A quelques souffles, l'un observait par curiosité, l'autre par soucis de protection.

L'un avait hésité à réagir, l'autre avait simplement patienté.
Un pavé n'était plus dans ses gonds, sortis du peu de mortier qui le maintenait encore, il avait été reposé sans aucun bruits, sans pour autant être replacé.

L'autre avait observé cette réaction, cette tentation qui avait fébrilement parcourus l'ombre en question, cette volonté d'agir qui s'était mué en un simple statu quo.

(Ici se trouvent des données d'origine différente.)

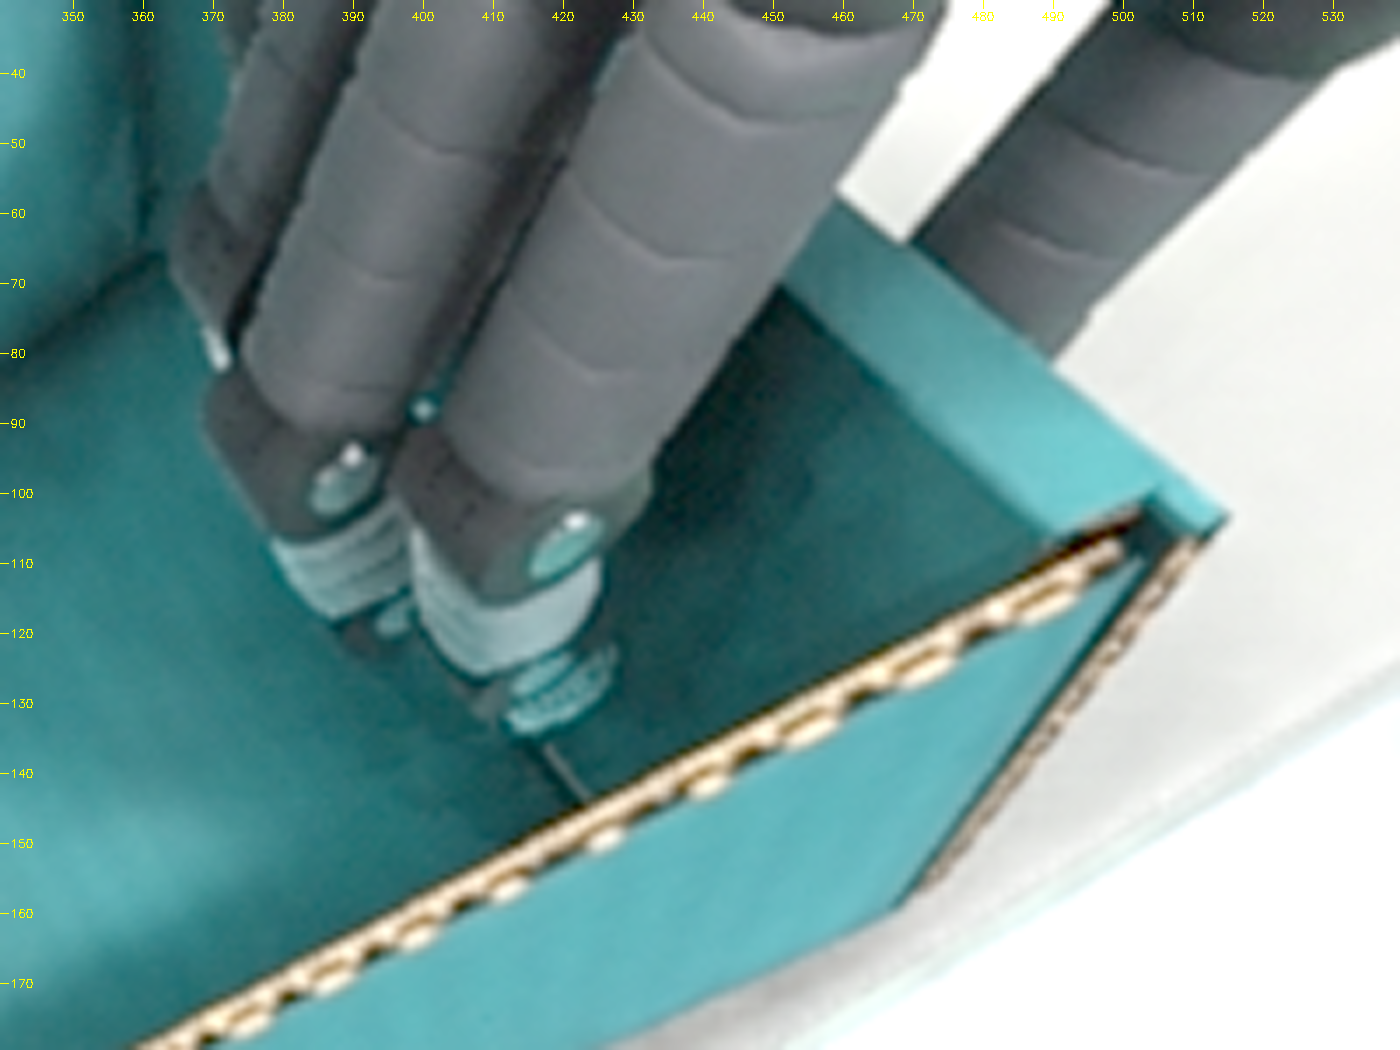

L'ombre avait observée, ce n'est que lorsqu'il sentit que rien de plus ne se déroulerait, que rien n'était plus réellement à jouer, que celui-ci disparu, et l'autre pourtant resta, observant jusqu'aux bouts, et continuant de les suivre sans pour autant être repérable.

Ô il y aurait paranoïa, comme pour tout Thaaries. Il y aurait folie et autres tentatives de violences, mais le troisième protagonistes avait disparu, tandis que l'ombre de l'Eldéenne ne la quittait pas du regard.